Because of our size and location, we also strive to be a central hub where people can gather, talk about art and ideas, make art in the Martin ArtQuest Gallery, and just enjoy themselves. We are also interested in doing anything we can to support our colleagues and help make connections within the community. Accessibility is really important to us, and we want to be welcoming to everyone.
TNE: Where else can we find inspiring collections of art, locally?
KD: The Fisk galleries are always doing wonderful things, especially since sharing the Alfred Stieglitz Collection with The Crystal Bridges Museum of American Art in Arkansas. They now have gallery space they can program, and Jamaal Sheats and Nikoo Paydar are doing great work. Right now, there is an exhibition featuring Fisk alum, which of course is an impressive group, and another with current artists from North Nashville.
The galleries, Zeitgeist and David Lusk among others, are always showing interesting and high-quality work. Across the street from those galleries in Wedgewood Houston is the Packing Plant, where you will see something new and perhaps unexpected — not necessarily recognizable names.
And there is a thriving mural and public art scene now; you don’t have to go to a museum or gallery to see art. It seems to be all around us.
TNE: Which is your favorite Nashville cultural institution?
KD: Aside from the Frist? That is a hard one, but I will have to say the Fisk University Art Galleries, again. It holds such a rich history and collection. For example. The original plates for W.E.B Du Bois’ seminal work The Souls of Black Folks are currently on view, which gave me chills when I first saw them. Cheekwood is my favorite place to go with my family.
TNE: What events are you looking forward to?
KD: Well, I get to go to Cuba on Wednesday to see the Havana Biennial, so that is going to be really cool. Looking a little further out, I am really excited about the recently announced Tennessee Triennial for Contemporary Art that will take place in 2021 with exhibitions in Nashville, Memphis, Chattanooga and Knoxville. This will be a big deal. And, of course, the Frida Kahlo exhibition that opens here at the Frist on May 24. I am definitely looking forward to that.
TNE: And what can we expect from that exhibition?

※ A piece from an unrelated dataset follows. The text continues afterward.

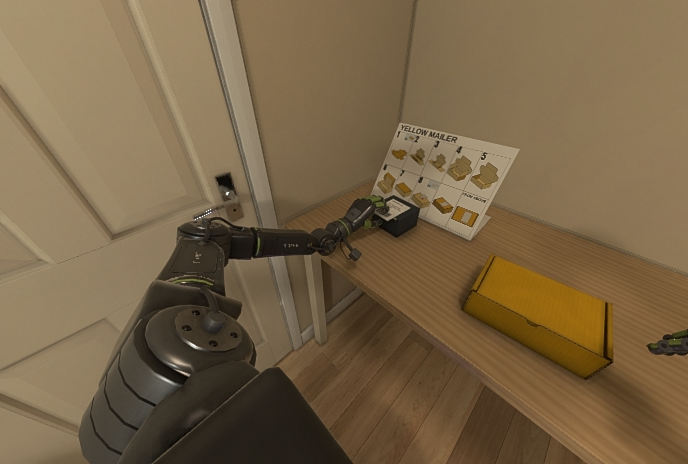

KD: It is a traveling exhibition that comes from the Jacques and Natasha Gelman Collection; they lived in Mexico in the mid-20th century and became friends with many of the artists working there at the time. They acquired most of the works directly from the artists. The exhibition includes several of Frida Kahlo’s self-portraits, which is she is well-known and loved for, as well as works by her husband, Diego Rivera (including a great portrait of Natasha), and other notable modern Mexican artists. Photographs of Frida and reproductions of her distinctive clothes and accessories will give us a better sense of her as a person, too.
TNE: What exhibitions are you currently working on?

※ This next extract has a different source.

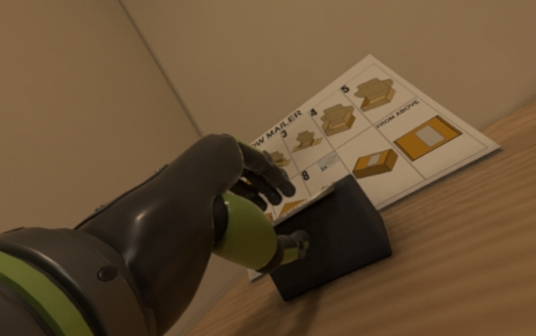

KD: [Opening in August], Murals of North Nashville Now, will feature a selection of new generation artists who are making public art and living, working or studying in the historically African American part of our city, which is having an artistic moment right now. This fall, I am overseeing a presentation of the Native Women Artists, which is intimidating because I am not yet familiar with the material, but I am looking forward to the opportunity to learn. In the spring of 2020, I will work with Jamaal Sheats to co-present an exhibition of Terry Atkins, a sculptor, filmmaker and musician who graduated from Fisk in the 1970s. I am also in the research stages of an exhibition on collage in contemporary art and exploring the idea of a project devoted to the local fashion and design scene. Lots going on!